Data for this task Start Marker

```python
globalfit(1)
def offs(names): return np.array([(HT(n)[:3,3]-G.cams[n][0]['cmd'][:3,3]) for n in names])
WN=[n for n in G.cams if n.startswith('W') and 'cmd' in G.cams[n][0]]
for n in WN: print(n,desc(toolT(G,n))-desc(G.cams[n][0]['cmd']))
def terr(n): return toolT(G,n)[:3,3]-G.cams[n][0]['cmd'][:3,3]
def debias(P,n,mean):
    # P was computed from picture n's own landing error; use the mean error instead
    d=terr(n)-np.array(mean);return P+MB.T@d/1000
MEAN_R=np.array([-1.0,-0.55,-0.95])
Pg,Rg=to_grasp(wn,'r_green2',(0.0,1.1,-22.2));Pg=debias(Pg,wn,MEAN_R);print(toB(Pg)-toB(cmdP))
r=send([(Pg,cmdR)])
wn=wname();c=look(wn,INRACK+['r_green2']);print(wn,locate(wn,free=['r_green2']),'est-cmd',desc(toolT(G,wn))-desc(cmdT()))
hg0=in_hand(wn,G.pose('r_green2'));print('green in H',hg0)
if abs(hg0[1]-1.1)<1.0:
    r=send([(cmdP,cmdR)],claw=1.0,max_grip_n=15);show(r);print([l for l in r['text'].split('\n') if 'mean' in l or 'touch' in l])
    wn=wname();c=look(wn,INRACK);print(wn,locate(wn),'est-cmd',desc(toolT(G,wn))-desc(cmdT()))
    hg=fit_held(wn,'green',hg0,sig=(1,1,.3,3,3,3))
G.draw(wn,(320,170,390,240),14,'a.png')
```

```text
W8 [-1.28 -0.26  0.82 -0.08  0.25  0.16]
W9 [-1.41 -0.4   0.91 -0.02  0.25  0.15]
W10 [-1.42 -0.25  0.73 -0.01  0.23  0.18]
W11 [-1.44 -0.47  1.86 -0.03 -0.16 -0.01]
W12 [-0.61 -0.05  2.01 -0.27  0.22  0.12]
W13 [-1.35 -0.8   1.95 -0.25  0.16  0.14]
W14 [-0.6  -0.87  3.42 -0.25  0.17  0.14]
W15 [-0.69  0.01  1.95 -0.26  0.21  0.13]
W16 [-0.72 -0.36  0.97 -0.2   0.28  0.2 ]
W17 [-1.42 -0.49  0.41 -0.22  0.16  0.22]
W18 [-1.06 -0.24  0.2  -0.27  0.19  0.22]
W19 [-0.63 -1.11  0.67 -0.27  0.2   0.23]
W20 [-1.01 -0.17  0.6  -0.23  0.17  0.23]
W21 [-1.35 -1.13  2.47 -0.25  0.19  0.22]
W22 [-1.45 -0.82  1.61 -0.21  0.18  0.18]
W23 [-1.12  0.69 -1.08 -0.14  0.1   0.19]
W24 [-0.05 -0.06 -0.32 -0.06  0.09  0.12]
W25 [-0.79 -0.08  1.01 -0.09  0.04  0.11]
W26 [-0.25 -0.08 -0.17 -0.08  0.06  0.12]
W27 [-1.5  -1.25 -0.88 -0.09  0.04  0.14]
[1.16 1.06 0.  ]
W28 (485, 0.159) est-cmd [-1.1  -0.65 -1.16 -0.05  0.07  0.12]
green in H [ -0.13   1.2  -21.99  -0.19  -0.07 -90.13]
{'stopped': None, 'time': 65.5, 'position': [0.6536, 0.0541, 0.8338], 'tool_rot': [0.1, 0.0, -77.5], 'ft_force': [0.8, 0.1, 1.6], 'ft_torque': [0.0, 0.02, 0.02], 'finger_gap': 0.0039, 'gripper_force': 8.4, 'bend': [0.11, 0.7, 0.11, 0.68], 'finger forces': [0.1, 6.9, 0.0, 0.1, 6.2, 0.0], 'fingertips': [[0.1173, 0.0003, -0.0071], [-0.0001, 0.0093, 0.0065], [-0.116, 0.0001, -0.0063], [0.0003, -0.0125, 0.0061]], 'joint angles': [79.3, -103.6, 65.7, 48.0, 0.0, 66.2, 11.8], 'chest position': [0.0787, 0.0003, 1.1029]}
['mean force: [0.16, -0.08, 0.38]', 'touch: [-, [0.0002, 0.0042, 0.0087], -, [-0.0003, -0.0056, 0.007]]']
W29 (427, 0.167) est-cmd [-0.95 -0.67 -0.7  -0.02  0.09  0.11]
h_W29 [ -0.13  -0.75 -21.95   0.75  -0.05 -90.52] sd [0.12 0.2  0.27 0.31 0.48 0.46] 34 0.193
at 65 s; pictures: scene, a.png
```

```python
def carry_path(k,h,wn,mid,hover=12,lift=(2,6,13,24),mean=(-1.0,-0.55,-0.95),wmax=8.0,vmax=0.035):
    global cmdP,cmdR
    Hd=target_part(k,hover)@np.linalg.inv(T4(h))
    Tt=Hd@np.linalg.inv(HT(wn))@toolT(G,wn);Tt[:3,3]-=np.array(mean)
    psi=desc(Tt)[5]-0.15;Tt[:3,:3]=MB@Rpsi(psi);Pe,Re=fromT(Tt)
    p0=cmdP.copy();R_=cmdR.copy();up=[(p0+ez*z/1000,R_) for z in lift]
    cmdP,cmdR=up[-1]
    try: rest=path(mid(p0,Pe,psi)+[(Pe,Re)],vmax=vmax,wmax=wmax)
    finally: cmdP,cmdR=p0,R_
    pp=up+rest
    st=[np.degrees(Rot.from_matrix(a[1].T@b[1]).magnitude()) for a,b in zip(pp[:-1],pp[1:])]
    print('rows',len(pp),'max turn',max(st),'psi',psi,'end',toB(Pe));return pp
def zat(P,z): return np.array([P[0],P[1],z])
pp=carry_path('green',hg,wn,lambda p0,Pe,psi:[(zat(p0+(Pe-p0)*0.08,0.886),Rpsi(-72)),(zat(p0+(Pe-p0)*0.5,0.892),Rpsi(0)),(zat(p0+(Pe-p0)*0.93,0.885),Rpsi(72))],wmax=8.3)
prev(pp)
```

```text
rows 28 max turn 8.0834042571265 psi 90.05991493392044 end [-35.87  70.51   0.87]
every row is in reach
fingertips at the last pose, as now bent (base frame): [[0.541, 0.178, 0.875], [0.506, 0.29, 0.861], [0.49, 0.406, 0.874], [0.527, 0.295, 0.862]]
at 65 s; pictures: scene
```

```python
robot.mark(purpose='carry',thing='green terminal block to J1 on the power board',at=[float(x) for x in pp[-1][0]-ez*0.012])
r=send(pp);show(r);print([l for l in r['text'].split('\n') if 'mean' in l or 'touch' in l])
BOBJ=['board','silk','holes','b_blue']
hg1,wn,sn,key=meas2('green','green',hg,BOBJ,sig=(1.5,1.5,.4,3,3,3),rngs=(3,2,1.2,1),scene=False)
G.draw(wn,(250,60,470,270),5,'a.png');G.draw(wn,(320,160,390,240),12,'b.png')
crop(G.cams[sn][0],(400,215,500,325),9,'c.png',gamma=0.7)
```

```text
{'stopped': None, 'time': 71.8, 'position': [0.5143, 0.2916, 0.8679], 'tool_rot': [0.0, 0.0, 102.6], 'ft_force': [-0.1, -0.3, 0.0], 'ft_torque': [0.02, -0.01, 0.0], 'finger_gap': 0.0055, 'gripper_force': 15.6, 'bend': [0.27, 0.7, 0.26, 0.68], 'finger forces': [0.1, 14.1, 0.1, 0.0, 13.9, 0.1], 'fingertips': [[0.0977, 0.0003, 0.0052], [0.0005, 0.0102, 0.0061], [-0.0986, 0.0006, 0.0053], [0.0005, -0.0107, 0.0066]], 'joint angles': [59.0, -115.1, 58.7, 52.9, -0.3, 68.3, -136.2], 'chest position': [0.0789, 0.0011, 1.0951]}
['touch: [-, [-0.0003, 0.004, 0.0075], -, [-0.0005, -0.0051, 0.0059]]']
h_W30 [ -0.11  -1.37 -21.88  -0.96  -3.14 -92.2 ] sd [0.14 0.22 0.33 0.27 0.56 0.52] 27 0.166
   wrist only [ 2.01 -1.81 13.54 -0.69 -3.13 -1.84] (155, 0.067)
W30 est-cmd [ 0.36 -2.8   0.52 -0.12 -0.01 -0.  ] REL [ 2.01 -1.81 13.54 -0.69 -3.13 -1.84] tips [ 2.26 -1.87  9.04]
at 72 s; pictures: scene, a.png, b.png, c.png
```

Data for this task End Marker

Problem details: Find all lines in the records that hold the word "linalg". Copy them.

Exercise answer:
    Hd=target_part(k,hover)@np.linalg.inv(T4(h))
    Tt=Hd@np.linalg.inv(HT(wn))@toolT(G,wn);Tt[:3,3]-=np.array(mean)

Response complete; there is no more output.